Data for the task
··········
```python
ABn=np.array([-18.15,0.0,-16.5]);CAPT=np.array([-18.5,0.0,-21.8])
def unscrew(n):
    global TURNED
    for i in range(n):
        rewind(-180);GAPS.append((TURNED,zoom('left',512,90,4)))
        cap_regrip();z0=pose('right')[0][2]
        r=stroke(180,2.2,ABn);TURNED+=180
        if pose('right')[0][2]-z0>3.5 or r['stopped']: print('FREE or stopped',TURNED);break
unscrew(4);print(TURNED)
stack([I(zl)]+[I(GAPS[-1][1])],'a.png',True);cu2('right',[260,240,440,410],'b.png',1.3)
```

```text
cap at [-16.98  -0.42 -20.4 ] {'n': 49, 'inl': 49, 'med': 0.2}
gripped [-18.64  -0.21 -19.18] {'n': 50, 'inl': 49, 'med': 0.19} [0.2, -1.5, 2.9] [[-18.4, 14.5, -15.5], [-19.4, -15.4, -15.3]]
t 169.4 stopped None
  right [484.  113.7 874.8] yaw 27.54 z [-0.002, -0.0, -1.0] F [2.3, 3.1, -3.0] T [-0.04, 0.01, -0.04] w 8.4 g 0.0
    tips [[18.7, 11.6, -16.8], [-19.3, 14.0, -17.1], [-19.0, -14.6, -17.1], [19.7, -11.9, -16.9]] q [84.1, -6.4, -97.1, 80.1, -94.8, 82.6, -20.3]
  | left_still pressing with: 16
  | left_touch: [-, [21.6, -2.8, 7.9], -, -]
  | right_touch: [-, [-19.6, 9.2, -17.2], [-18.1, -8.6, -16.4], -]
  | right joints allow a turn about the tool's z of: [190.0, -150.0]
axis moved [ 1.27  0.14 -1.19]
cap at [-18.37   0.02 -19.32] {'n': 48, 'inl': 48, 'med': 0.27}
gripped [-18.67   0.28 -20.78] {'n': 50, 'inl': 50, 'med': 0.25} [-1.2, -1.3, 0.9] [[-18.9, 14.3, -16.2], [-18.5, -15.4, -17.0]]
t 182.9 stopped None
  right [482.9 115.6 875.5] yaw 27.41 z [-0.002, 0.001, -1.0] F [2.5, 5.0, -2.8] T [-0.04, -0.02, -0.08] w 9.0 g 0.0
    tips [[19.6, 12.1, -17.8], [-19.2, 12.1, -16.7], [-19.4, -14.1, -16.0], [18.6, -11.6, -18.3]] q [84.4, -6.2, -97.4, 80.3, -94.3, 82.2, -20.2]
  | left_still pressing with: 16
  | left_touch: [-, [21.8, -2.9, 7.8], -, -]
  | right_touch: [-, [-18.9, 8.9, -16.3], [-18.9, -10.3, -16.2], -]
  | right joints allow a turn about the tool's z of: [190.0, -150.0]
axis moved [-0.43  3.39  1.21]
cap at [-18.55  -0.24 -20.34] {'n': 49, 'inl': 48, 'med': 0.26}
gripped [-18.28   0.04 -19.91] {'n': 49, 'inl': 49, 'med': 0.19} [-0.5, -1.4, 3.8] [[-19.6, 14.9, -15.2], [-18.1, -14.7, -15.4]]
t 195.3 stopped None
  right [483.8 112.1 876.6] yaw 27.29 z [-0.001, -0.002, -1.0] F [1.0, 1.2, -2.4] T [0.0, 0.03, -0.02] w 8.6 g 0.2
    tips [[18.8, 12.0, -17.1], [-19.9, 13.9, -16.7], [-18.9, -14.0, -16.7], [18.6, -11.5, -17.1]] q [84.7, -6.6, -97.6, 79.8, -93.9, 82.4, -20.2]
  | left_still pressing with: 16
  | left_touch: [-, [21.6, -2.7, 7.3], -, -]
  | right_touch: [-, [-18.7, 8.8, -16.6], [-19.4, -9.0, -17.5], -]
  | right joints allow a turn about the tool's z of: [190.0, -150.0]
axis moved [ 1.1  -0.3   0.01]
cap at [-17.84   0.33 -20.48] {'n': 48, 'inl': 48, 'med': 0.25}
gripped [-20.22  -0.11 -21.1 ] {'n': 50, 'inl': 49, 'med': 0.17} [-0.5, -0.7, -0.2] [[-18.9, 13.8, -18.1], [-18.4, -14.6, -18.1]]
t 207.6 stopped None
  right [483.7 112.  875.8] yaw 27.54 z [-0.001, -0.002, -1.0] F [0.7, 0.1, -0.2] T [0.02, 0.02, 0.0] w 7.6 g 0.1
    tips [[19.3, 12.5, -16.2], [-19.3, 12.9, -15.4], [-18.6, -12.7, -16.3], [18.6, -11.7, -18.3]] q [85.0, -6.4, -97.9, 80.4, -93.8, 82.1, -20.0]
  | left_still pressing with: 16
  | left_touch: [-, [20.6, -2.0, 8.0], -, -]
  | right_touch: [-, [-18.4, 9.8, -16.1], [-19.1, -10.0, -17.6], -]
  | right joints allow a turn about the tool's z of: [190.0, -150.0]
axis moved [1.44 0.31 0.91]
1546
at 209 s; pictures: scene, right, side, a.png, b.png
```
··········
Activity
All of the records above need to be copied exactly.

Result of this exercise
```python
ABn=np.array([-18.15,0.0,-16.5]);CAPT=np.array([-18.5,0.0,-21.8])
def unscrew(n):
    global TURNED
    for i in range(n):
        rewind(-180);GAPS.append((TURNED,zoom('left',512,90,4)))
        cap_regrip();z0=pose('right')[0][2]
        r=stroke(180,2.2,ABn);TURNED+=180
        if pose('right')[0][2]-z0>3.5 or r['stopped']: print('FREE or stopped',TURNED);break
unscrew(4);print(TURNED)
stack([I(zl)]+[I(GAPS[-1][1])],'a.png',True);cu2('right',[260,240,440,410],'b.png',1.3)
```

```text
cap at [-16.98  -0.42 -20.4 ] {'n': 49, 'inl': 49, 'med': 0.2}
gripped [-18.64  -0.21 -19.18] {'n': 50, 'inl': 49, 'med': 0.19} [0.2, -1.5, 2.9] [[-18.4, 14.5, -15.5], [-19.4, -15.4, -15.3]]
t 169.4 stopped None
  right [484.  113.7 874.8] yaw 27.54 z [-0.002, -0.0, -1.0] F [2.3, 3.1, -3.0] T [-0.04, 0.01, -0.04] w 8.4 g 0.0
    tips [[18.7, 11.6, -16.8], [-19.3, 14.0, -17.1], [-19.0, -14.6, -17.1], [19.7, -11.9, -16.9]] q [84.1, -6.4, -97.1, 80.1, -94.8, 82.6, -20.3]
  | left_still pressing with: 16
  | left_touch: [-, [21.6, -2.8, 7.9], -, -]
  | right_touch: [-, [-19.6, 9.2, -17.2], [-18.1, -8.6, -16.4], -]
  | right joints allow a turn about the tool's z of: [190.0, -150.0]
axis moved [ 1.27  0.14 -1.19]
cap at [-18.37   0.02 -19.32] {'n': 48, 'inl': 48, 'med': 0.27}
gripped [-18.67   0.28 -20.78] {'n': 50, 'inl': 50, 'med': 0.25} [-1.2, -1.3, 0.9] [[-18.9, 14.3, -16.2], [-18.5, -15.4, -17.0]]
t 182.9 stopped None
  right [482.9 115.6 875.5] yaw 27.41 z [-0.002, 0.001, -1.0] F [2.5, 5.0, -2.8] T [-0.04, -0.02, -0.08] w 9.0 g 0.0
    tips [[19.6, 12.1, -17.8], [-19.2, 12.1, -16.7], [-19.4, -14.1, -16.0], [18.6, -11.6, -18.3]] q [84.4, -6.2, -97.4, 80.3, -94.3, 82.2, -20.2]
  | left_still pressing with: 16
  | left_touch: [-, [21.8, -2.9, 7.8], -, -]
  | right_touch: [-, [-18.9, 8.9, -16.3], [-18.9, -10.3, -16.2], -]
  | right joints allow a turn about the tool's z of: [190.0, -150.0]
axis moved [-0.43  3.39  1.21]
cap at [-18.55  -0.24 -20.34] {'n': 49, 'inl': 48, 'med': 0.26}
gripped [-18.28   0.04 -19.91] {'n': 49, 'inl': 49, 'med': 0.19} [-0.5, -1.4, 3.8] [[-19.6, 14.9, -15.2], [-18.1, -14.7, -15.4]]
t 195.3 stopped None
  right [483.8 112.1 876.6] yaw 27.29 z [-0.001, -0.002, -1.0] F [1.0, 1.2, -2.4] T [0.0, 0.03, -0.02] w 8.6 g 0.2
    tips [[18.8, 12.0, -17.1], [-19.9, 13.9, -16.7], [-18.9, -14.0, -16.7], [18.6, -11.5, -17.1]] q [84.7, -6.6, -97.6, 79.8, -93.9, 82.4, -20.2]
  | left_still pressing with: 16
  | left_touch: [-, [21.6, -2.7, 7.3], -, -]
  | right_touch: [-, [-18.7, 8.8, -16.6], [-19.4, -9.0, -17.5], -]
  | right joints allow a turn about the tool's z of: [190.0, -150.0]
axis moved [ 1.1  -0.3   0.01]
cap at [-17.84   0.33 -20.48] {'n': 48, 'inl': 48, 'med': 0.25}
gripped [-20.22  -0.11 -21.1 ] {'n': 50, 'inl': 49, 'med': 0.17} [-0.5, -0.7, -0.2] [[-18.9, 13.8, -18.1], [-18.4, -14.6, -18.1]]
t 207.6 stopped None
  right [483.7 112.  875.8] yaw 27.54 z [-0.001, -0.002, -1.0] F [0.7, 0.1, -0.2] T [0.02, 0.02, 0.0] w 7.6 g 0.1
    tips [[19.3, 12.5, -16.2], [-19.3, 12.9, -15.4], [-18.6, -12.7, -16.3], [18.6, -11.7, -18.3]] q [85.0, -6.4, -97.9, 80.4, -93.8, 82.1, -20.0]
  | left_still pressing with: 16
  | left_touch: [-, [20.6, -2.0, 8.0], -, -]
  | right_touch: [-, [-18.4, 9.8, -16.1], [-19.1, -10.0, -17.6], -]
  | right joints allow a turn about the tool's z of: [190.0, -150.0]
axis moved [1.44 0.31 0.91]
1546
at 209 s; pictures: scene, right, side, a.png, b.png
```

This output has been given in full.